The Impact of the Patient Protection and Affordable Care Act on Job Creators and the Economy

July 25, 2012

The Patient Protection and Affordable Care Act (ACA) will radically transform the U.S. health care system. Arguably the most radical piece of legislation ever passed by Congress, the law seeks to provide health insurance to many Americans by requiring many employers to provide coverage. This provision, however, threatens the fragile economic recovery in the United States, says John C. Goodman, president of the National Center for Policy Analysis and a research fellow with the Independent Institute.

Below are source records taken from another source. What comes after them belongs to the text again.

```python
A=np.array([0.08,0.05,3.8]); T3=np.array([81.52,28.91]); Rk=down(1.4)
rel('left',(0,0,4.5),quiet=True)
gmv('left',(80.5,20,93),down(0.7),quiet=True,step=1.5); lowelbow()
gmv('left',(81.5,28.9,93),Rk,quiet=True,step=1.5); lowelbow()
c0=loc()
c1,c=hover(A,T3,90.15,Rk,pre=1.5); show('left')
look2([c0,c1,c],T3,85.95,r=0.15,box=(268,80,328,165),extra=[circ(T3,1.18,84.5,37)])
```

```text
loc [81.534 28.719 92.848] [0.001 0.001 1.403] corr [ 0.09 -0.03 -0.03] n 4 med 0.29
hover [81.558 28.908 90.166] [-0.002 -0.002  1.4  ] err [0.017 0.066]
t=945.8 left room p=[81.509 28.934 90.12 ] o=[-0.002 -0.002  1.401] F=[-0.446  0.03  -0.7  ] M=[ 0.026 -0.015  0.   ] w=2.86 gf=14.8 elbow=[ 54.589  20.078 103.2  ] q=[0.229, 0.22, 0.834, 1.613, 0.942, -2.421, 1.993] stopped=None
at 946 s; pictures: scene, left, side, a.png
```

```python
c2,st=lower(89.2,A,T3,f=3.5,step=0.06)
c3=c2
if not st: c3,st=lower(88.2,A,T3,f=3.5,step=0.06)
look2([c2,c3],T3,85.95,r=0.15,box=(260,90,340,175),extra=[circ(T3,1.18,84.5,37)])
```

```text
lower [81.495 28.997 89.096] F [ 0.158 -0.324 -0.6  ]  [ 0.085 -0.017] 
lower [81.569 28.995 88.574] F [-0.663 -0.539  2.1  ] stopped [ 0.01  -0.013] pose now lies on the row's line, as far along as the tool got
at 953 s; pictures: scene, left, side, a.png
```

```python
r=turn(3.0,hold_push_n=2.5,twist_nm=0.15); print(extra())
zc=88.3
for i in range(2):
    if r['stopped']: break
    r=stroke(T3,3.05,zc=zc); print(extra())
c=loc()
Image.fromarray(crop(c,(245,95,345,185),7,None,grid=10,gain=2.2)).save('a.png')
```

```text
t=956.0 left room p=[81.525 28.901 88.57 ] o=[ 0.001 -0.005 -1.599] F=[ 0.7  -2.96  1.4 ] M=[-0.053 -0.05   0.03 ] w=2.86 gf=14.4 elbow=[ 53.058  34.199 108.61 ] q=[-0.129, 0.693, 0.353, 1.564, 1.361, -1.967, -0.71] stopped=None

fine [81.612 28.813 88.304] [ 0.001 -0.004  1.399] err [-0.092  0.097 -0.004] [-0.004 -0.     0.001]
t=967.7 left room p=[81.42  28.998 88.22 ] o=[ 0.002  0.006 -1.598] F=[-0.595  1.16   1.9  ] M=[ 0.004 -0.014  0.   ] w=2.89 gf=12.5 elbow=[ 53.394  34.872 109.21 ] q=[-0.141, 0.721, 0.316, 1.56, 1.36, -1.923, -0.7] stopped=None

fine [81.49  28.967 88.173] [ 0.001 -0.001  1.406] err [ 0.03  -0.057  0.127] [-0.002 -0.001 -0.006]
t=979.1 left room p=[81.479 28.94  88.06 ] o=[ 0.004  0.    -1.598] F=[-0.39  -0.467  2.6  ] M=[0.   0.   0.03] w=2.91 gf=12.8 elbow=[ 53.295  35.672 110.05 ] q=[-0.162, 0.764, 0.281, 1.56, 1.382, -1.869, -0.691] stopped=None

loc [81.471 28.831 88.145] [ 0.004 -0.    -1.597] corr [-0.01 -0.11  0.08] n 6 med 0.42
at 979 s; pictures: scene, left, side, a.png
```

This is first true when mandated coverage is understood as a raise to the minimum wage. Economists have found that noncash benefits typically substitute dollar-for-dollar with real cash wages. Thus, the cost to the employer of providing coverage will be taken directly from potential wages.

  • The Congressional Budget Office (CBO) estimates the average annual cost of a minimum benefit package at $4,500 to $5,000 for individuals and $12,000 to $12,500 for families in 2016.
  • That translates into a minimum health benefit of $2.28 an hour for full-time workers with individual coverage and $5.89 an hour for full-time employees with family coverage.
  • Thus, the minimum cost of labor will be a $7.25 cash minimum wage and a $5.89 health minimum wage (family), for a total of $13.14 an hour or about $27,331 a year.
  • Any worker whose productivity level is below this wage will be hard-pressed to find a job.
  • Further, employers will be further incentivized to invest in capital that can perform simple tasks and price low-skilled workers out of the market entirely.

Aside from this impact on the labor market, Americans will also face a new economic burden in the form of taxes. Both direct and indirect (felt through higher prices passed onto customers), these taxes will stifle economic growth.

  • Americans and American businesses will face more than $500 billion in 19 new types of taxes and fees over the next decade to fund health reform.
  • According to the Joint Committee on Taxation, about 73 million taxpayers earning less than $200,000 will see their taxes rise.
  • Additionally, the law's tax on medical devices will cost 45,661 jobs across that industry alone, according to former chief Labor Department economist Diana Furchtgott-Roth.

Source: John C. Goodman, "The Impact of the Patient Protection and Affordable Care Act on Job Creators and the Economy," testimony before the U.S. House Committee on Oversight and Government Reform, National Center for Policy Analysis, July 10, 2012.